Essa estratégia consiste em manter baixa a
concentração desse composto que é tóxico para o parasita. Quando o parasita se
instala no hospedeiro, ele infecta primeiramente as hemácias (glóbulos
vermelhos), pois a hemoglobina presente nessas células é a única fonte de
energia que ele tem para consumir. Mas a hemoglobina contém uma molécula de
cofator ligada em sua estrutura chamada grupo heme, que na forma livre – quando
está desligado da hemoglobina – é altamente tóxico para os parasitas.

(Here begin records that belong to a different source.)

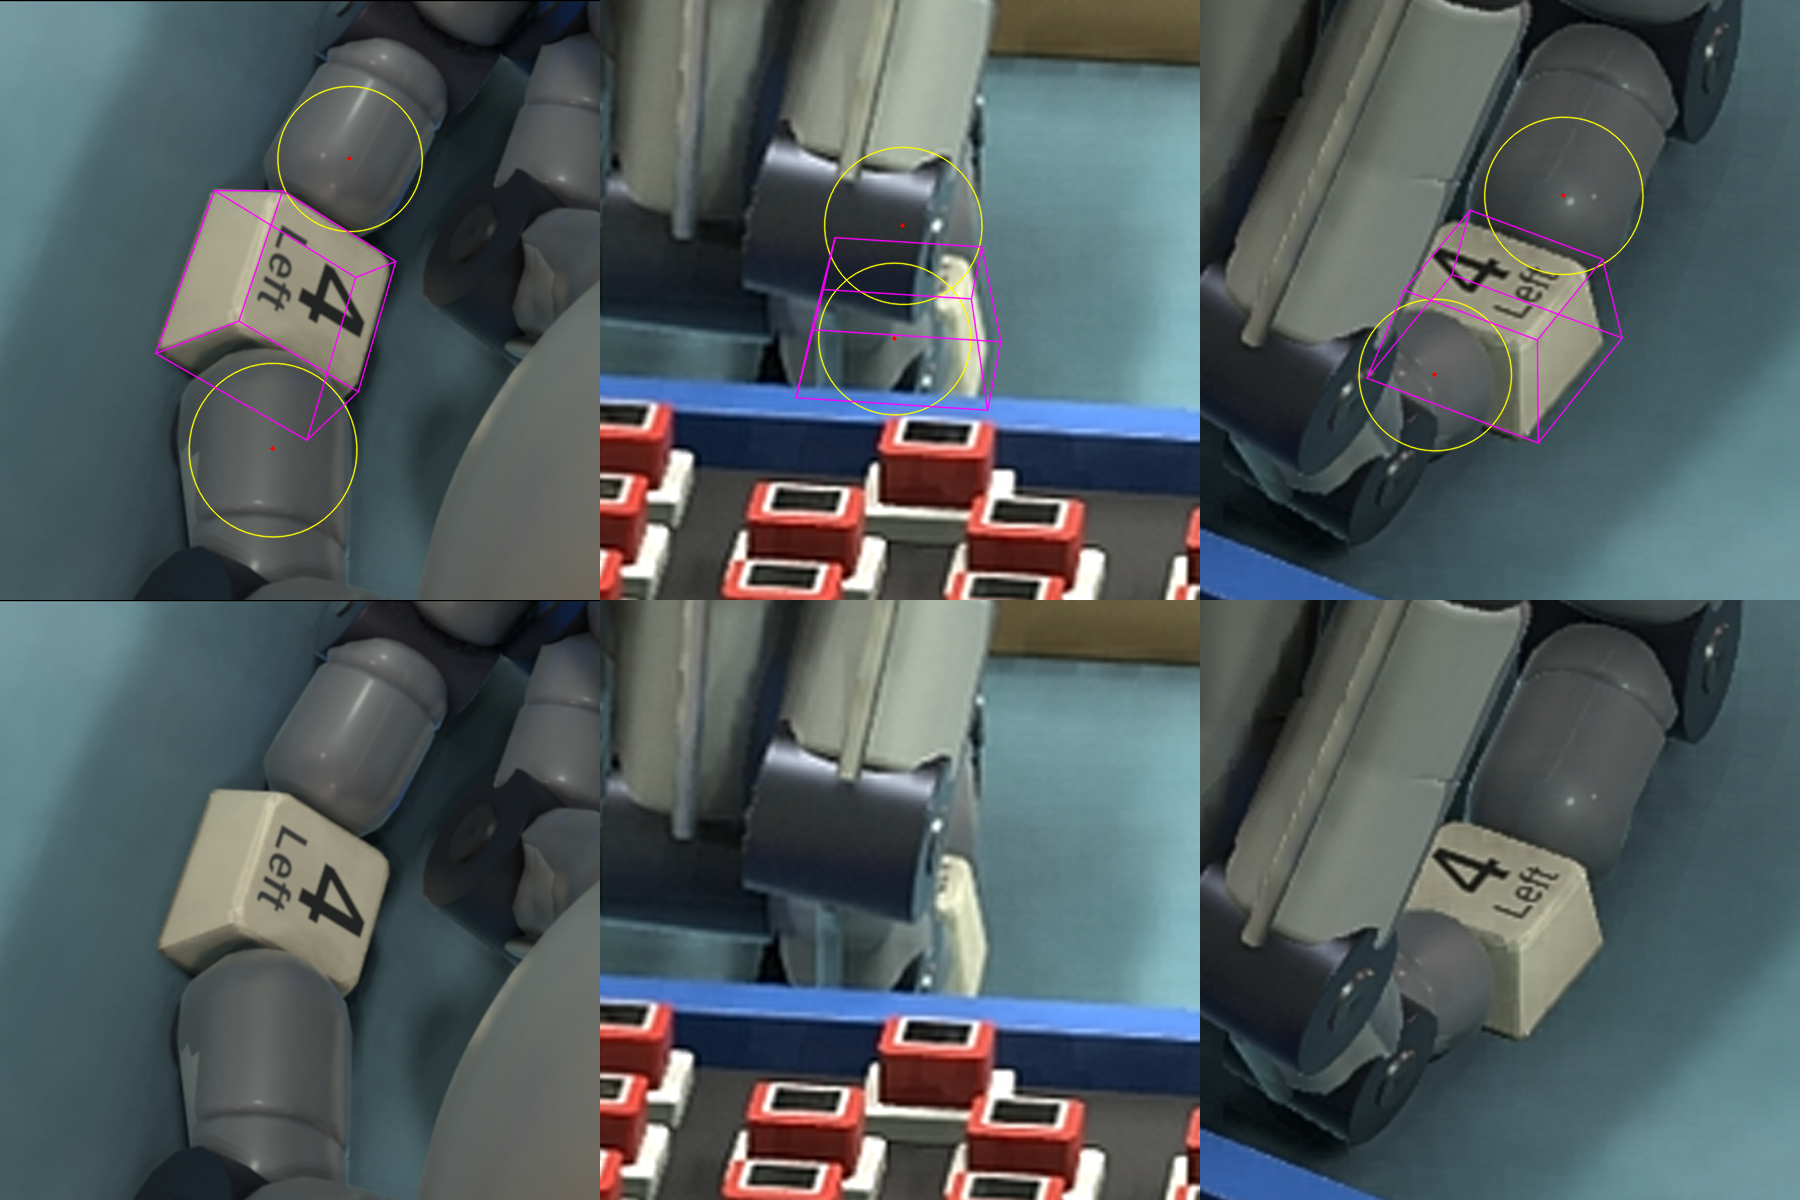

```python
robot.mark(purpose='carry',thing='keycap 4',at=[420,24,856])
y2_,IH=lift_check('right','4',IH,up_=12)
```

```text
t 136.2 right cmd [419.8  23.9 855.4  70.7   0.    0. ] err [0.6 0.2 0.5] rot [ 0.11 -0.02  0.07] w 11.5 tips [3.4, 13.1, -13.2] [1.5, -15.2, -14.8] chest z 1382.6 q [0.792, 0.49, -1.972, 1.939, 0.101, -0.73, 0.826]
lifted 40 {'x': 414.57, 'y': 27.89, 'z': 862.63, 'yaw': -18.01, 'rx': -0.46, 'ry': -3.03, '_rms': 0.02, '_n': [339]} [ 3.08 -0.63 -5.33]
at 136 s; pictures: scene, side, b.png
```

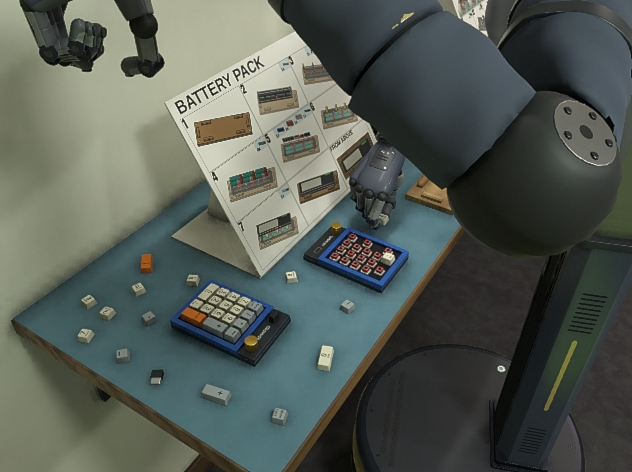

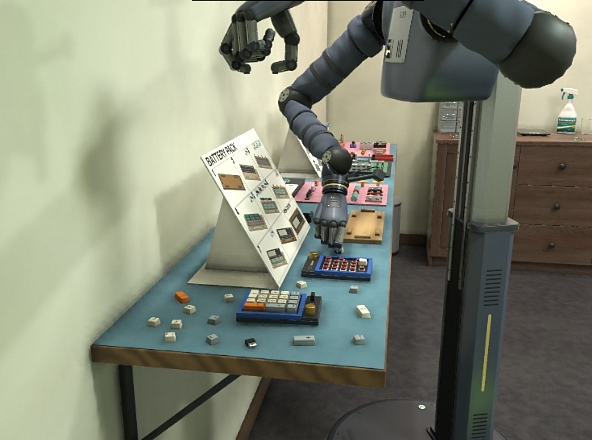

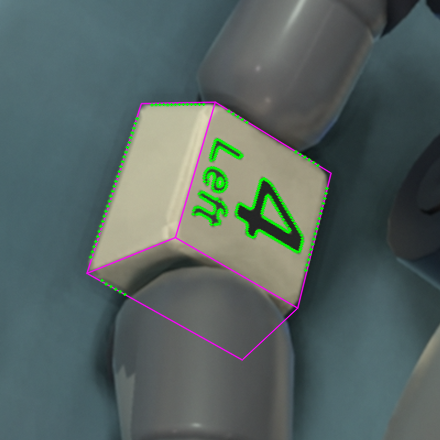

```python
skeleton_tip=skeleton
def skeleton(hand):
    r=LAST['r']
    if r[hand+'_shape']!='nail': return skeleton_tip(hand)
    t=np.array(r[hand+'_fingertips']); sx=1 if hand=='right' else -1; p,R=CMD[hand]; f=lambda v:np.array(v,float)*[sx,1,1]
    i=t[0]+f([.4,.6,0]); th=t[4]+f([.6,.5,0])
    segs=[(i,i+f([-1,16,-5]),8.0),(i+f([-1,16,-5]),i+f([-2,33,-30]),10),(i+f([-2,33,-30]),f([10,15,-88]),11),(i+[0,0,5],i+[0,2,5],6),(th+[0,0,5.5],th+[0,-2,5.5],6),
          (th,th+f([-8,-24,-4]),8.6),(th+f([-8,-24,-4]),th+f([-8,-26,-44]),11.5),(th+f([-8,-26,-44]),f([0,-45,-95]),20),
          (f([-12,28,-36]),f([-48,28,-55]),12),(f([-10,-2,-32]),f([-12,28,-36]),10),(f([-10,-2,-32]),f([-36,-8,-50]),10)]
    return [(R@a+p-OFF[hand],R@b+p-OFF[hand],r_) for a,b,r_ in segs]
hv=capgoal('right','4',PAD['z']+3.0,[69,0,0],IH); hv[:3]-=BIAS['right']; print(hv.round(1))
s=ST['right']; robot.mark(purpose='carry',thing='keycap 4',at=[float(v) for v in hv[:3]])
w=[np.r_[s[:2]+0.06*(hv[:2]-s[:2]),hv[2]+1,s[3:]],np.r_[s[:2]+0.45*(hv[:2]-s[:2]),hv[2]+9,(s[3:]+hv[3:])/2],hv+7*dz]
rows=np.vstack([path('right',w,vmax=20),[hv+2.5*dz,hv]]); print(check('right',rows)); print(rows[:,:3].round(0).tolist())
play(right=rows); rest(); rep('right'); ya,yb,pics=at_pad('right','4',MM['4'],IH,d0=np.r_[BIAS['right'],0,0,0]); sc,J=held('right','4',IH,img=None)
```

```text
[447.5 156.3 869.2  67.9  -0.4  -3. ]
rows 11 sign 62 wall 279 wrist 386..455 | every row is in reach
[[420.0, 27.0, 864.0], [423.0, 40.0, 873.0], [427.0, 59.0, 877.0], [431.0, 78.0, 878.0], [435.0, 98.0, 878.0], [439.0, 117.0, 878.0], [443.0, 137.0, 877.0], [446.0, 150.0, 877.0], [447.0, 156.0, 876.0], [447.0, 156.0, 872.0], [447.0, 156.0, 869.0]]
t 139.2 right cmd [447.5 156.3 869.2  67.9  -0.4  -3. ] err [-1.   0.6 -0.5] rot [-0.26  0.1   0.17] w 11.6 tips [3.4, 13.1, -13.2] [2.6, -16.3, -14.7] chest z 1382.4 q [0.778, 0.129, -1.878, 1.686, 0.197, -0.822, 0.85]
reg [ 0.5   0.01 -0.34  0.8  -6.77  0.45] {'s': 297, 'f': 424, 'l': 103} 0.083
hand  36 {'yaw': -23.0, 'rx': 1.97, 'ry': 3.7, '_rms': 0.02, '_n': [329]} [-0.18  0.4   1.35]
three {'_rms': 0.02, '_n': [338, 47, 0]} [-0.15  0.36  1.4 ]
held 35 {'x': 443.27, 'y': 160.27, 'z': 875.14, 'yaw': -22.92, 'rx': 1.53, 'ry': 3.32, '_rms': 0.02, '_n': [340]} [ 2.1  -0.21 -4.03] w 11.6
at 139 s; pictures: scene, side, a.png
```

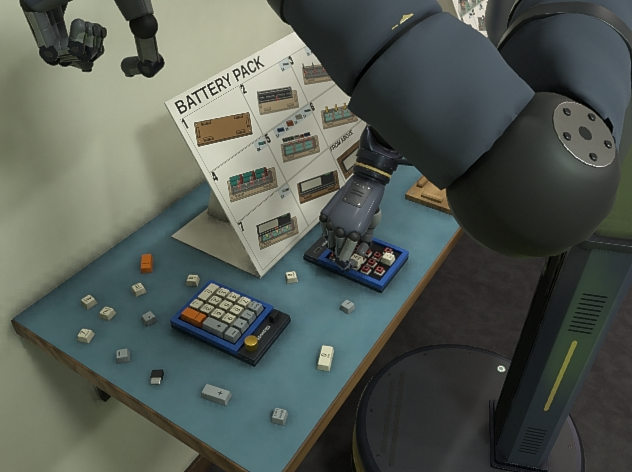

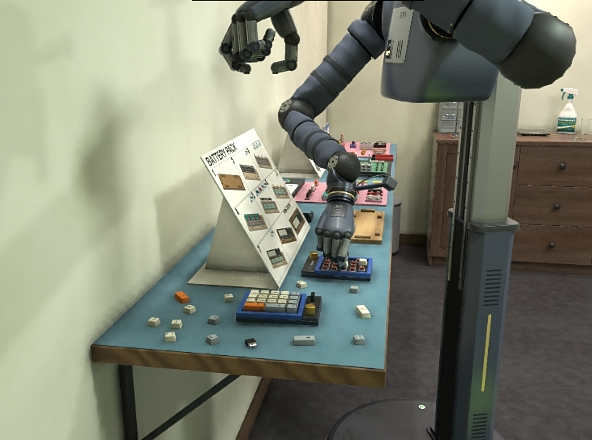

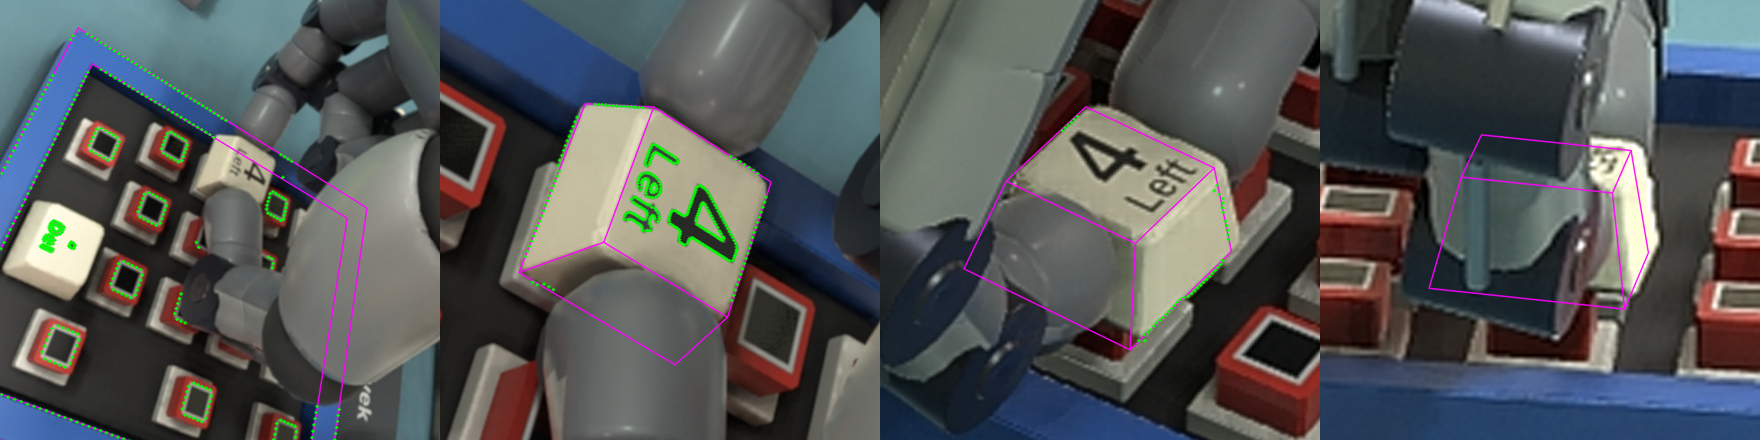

Anos de evolução deram ao parasita a capacidade de
desenvolver um mecanismo que polimeriza esse grupo, livrando-se assim de sua
toxicidade. “Essa estratégia do parasita de obter energia sem se intoxicar
funciona mais ou menos como jogar a poeira para baixo do tapete. O grupo heme
continua lá, mas em uma forma polimerizada e insolúvel que não é tóxica para o
parasita”, disse Guido.

A molécula
desenvolvida pelo grupo de pesquisadores do CIBFar atua, entre outros
mecanismos, impedindo essa polimerização e, assim, o parasita é intoxicado pelo
grupo heme. “A molécula atua impedindo a formação do polímero hemozoína, que é
a forma que o parasita desenvolveu para se livrar da toxicidade do grupo heme.
Ao impedir a formação da hemozoína o parasita morre”, disse Célia Regina
Garcia, professora na Faculdade de Ciências Farmacêuticas da Universidade de
São Paulo e também autora do artigo. Garcia trabalhou em parceria com o CIBFar
e foi responsável pelos testes do mecanismo de ação da molécula no parasita.

Cepas resistentes

Outro indicador de
que a derivada de marinoquinolina é forte candidata a fármaco está no fato de ela
conseguir matar cepas resistentes a três dos principais medicamentos contra a
malária: cloroquina, pirimetamina e sulfadoxina. “A cloroquina tem sido pouco
usada para o tratamento da malária falciparum, a malária responsável pelos
casos mais graves e fatais da doença, e a expectativa é que a artemisinina siga
o mesmo caminho. Atualmente, a artemisinina é o principal fármaco em uso para o
tratamento da malária. Embora ainda eficaz, é um fármaco com os anos contados
por causa da resistência, e essas cepas resistentes estão se alastrando em toda
a Ásia. Existe, portanto, uma preocupação mundial em desenvolver fármacos para
a malária e eu acho que o Brasil é um país que tem potencial de emergir nessa
área”, disse Garcia.

De acordo com dados
da Organização Mundial da Saúde (OMS) a malária mata hoje 445 mil pessoas por
ano. “Se hoje, com o medicamento eficaz, temos um número tão alto de mortes, se
não houver o desenvolvimento de novos fármacos no futuro a malária pode matar
muito mais. É a parasitose que mais mata no mundo ainda que atualmente tenha
tratamento relativamente eficaz”, disse Guido.